Дед Богдан, державший в руках потемневшую от времени икону древнего письма, тоже было подался с оглядками вслед за всеми в станицу. Но, услышав пронзительный детский крик, старик остановился. Тревожно оглядевшись вокруг, Богдан заметил вблизи походного шатра вихрастую голову Тараски Бушуева. Отставший в суматохе от матери перепуганный насмерть Тараска стоял, прижавшись к шатру. А в пяти шагах от него метался озверевший муганцевский бык Бисмарк за ошалевшей от страха касторовской сукой. Наконец собаке удалось улизнуть от быка. И Бисмарк, завидев прижавшегося к шатру Тараску, остолбенел, напружинив хребет, словно задумавшись в нерешительности — сшибет он сейчас парнишку или промажет.

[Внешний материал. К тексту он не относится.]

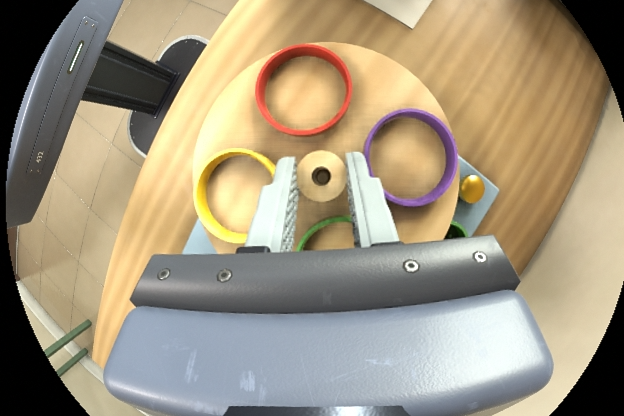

Скуластое, заметенное сединой лицо Богдана окаменело. Над стыком его крылатых бровей выступил пот. Богдан, смятенно оглянувшись вокруг, вдруг наотмашь кинул свою икону, а затем, по-звериному гибким, хищным прыжком опередив быка, ловко сгреб в охапку Тараску и бросился с ним со всех ног прочь. Обескураженный Бисмарк ринулся, бороздя литыми ногами землю, вслед за Богданом. Но Богдан ловко ускользнул от его сокрушительного удара, пропустив Бисмарка мимо себя. И бык, уже ничего не видя перед собой, сделав несколько спиральных кругов, бросился в сторону в поисках муганцевской суки.

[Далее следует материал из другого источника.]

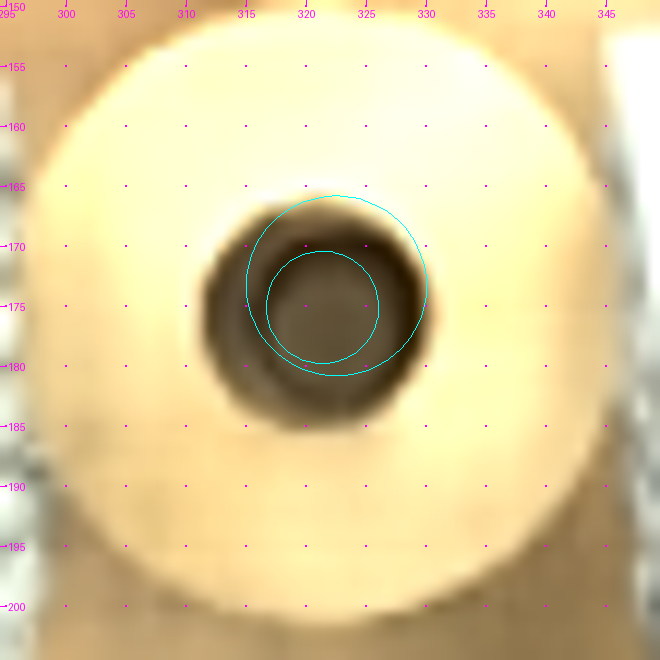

А спустя полчаса, когда паника улеглась и верующие собрались около церковной паперти, возвращая в церковь вынесенные на молебствие иконы, отец Виссарион допрашивал в церковной сторожке Богдана:
— Ты что же, нерусский?
— Как вам сказать, батюшка? Говорят, примесь в кровях от предков имею…
— Выродок?
— А это уж как вам угодно…
— Православный?
— Так точно. Им считаюсь…
— В господа веруешь?
— Без этого нельзя… Сочувствую.
— А знаешь ли, какой грех ты сейчас совершил?
— Никак нет. Не могу знать.
— Дерзкие слова говоришь, Богдан!
— Виноват, батюшка. Может, и грешен. Грешен, что нерукотворный образ бросил в степи. Но зато ведь я ангельскую душу младенца спас,— сказал Богдан, вызывающе взглянув на отца Виссариона.
— Не знаю, что там было с ангельской душой, а вот за то, что ты богохульно бросил в степи икону, я накладываю на тебя епитимью. Назначаю тебе на каждую вечернюю службу по триста поклонов в течение месяца. А потом поговеешь недельку, и я тебя исповедаю,— строго сказал отец Виссарион.
— Многовато, батюшка. Ить я же дите малое спас от смерти. Это тоже понять надо,— сказал Богдан.
— Это я понимаю. Не дите — быть бы тебе отлученным от церкви,— заключил отец Виссарион, выпроваживая из сторожки Богдана.
…Вечером, заряжая свою фузею, Богдан бормотал:
— Ничего, наградил меня поп. Набью я теперь шишек на лбу. А за какие грехи, спрашивается? За кобылу? Лбом-то об пол надо бы не мне, грешному, а Буре. Ведь и весь сыр-бор загорелся из-за его распутной кобылы.
В знойный, овеянный суховеем полдень, когда листья на тополях жухли на горячем ветру, свертываясь от его огненного дыхания, пригнал в станицу верховой, вахмистр Дробышев, оборванного, долговязого, худого, как скелет, солдата. На площадь сбежалась почти вся станица.
Солдат, присев на упавшую изгородь станичного сада, неподвижно смотрел усталыми глазами куда-то в степную даль поверх голов столпившихся вокруг него станичных дедов, баб и ребятишек. Вахмистр Дробышев, гарцуя на своем бойком жеребчике, в сотый раз рассказывал одностаничникам, как был пойман им этот солдат верстах в двенадцати от станицы.
— Накрыл я его, воспода станишники и воспожи бабы, сонного. Ну, спешил я. Присмотрелся к нему. Вижу — дезертир! Что мне с ним делать? Хорошо, что я был при шашке. Обнажил клинок и приказал молодчику маршировать в станицу,— докладывал, ерзая в седле, вахмистр.